As is apparent from the editors’ individual fields
of expertise, the encyclopedia aims at near comprehensive coverage
of most major subject areas. The selection of topics is well balanced,
although music seems to fare less well than literature, history,
or art. While there were entries I missed, as noted below, I was
at the same time delighted to find unexpected topics such as “Diet
and Nutrition,” “Iconographies, Innovative,” “Onomastics,” “Pregnancy
and Childbirth,” and my own personal favorite, “Dendrochronology.”
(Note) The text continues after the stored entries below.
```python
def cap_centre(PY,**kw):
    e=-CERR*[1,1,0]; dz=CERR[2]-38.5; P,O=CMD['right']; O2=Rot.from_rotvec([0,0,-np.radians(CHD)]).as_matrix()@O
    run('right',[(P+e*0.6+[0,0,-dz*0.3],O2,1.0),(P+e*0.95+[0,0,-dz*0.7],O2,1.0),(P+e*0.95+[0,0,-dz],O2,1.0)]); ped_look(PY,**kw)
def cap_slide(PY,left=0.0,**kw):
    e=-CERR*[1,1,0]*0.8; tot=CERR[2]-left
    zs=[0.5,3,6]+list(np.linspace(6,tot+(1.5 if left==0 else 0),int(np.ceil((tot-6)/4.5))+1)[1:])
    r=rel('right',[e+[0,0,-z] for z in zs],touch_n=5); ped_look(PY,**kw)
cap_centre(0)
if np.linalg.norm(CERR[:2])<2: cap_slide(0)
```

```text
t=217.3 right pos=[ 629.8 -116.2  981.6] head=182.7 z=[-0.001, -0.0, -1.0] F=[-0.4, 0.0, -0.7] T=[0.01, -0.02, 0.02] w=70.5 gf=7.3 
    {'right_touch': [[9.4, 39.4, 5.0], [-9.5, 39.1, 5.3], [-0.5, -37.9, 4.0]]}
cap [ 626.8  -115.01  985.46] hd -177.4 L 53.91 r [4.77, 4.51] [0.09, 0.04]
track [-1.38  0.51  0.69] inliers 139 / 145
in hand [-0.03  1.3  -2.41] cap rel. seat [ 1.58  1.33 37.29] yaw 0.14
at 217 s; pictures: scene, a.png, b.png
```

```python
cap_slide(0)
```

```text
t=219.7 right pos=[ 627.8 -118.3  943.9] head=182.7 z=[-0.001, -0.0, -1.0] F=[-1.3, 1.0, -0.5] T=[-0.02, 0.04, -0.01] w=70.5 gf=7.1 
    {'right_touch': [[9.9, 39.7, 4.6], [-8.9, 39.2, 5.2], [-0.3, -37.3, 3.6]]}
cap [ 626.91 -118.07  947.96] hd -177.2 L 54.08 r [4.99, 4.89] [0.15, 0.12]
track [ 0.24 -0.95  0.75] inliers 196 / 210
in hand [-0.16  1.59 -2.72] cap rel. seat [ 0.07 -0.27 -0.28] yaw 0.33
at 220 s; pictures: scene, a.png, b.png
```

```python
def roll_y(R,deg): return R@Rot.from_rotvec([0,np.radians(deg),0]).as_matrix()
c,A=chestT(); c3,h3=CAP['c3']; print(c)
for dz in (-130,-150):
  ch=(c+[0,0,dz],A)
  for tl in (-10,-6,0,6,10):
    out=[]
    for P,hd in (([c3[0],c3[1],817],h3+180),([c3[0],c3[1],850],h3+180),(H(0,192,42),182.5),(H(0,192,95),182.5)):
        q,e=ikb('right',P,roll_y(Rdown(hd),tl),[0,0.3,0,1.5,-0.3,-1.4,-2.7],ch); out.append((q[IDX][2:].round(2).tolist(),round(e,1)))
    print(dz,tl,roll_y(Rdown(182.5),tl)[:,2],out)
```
The entries are, with few exceptions, concise and accurate. All
close with a general bibliography and cross-references on related
topics.
It is, of course, notoriously difficult for a work
of such breadth to satisfy each individual user completely. Approaching
the encyclopedia primarily as a literary historian working on
the boundary between the Late Middle Ages and the Renaissance,
I found the coverage of fifteenth-century subjects to be slightly
uneven. While artists such as Tillmann Riemenschneider, Martin
Schongauer, and Michael Wolgemut receive coverage, as they should,
authors such as Elisabeth von Nassau-Saarbrücken and Thüring von
Ringoltingen are virtually absent, each only briefly mentioned
once in non-related entries. The entry on “Liederhandschriften,”
oriented towards Minnesang and Sangsprüche, could
be expanded to include the rich urban song production of the 1400s.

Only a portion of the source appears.